About Rewriting Alpine Orientalism
This cross-disciplinary study combines postcolonial, mountain, and tourism studies to explore how meaning about mountains is articulated, generated, asserted and contested within the global circuits of mountain tourism.
Rewriting Alpine Orientalism explores how meaning about mountains is articulated, generated, asserted and contested within the global circuits of mountain tourism. Tracing Orientalist and colonial legacies in the project of mountain travel across times, genres and geographies, this book presents a framework capable of analysing and critiquing both particular colonial codifications written onto mountains and the interventions that rewrite mountain tourism.
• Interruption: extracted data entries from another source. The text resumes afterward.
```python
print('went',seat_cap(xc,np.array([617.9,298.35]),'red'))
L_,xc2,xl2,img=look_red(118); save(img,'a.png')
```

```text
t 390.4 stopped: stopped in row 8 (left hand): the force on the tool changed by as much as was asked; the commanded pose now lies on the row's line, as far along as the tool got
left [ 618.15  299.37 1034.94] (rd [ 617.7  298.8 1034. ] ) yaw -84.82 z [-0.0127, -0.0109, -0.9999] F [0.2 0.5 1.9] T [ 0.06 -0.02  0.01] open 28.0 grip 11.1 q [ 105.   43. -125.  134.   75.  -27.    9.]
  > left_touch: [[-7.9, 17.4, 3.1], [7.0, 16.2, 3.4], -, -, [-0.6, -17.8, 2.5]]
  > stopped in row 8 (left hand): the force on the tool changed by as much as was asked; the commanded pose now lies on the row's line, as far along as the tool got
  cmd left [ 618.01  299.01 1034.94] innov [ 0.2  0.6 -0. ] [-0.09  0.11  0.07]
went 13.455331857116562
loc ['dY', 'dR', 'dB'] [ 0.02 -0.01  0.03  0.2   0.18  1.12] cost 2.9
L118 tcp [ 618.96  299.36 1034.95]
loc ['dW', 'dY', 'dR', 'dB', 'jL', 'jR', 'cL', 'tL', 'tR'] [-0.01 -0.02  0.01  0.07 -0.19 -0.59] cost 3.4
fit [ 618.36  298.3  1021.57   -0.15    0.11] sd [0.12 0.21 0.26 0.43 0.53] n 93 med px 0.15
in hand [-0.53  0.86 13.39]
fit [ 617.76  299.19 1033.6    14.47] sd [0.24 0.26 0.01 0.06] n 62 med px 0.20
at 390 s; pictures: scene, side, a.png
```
This comparative study bridges the gap between literary and cultural studies and the social and natural sciences with interdisciplinary research across fields such as travel writing, mountain literature, mountaineering history, and ecocriticism, and postcolonial, tourism and gender studies. Eva-Maria Müller examines Orientalist discourse through a wide range of historical and contemporary mountain texts - such as exploration reports, newspaper articles, guidebooks, diaries, letters and contemporary works of fiction from Angie Abdou, Thomas Wharton, Elfriede Jelinek and Felix Mitterer - in a study that enhances our understanding of the role of representation in changing the social real of alpine spaces.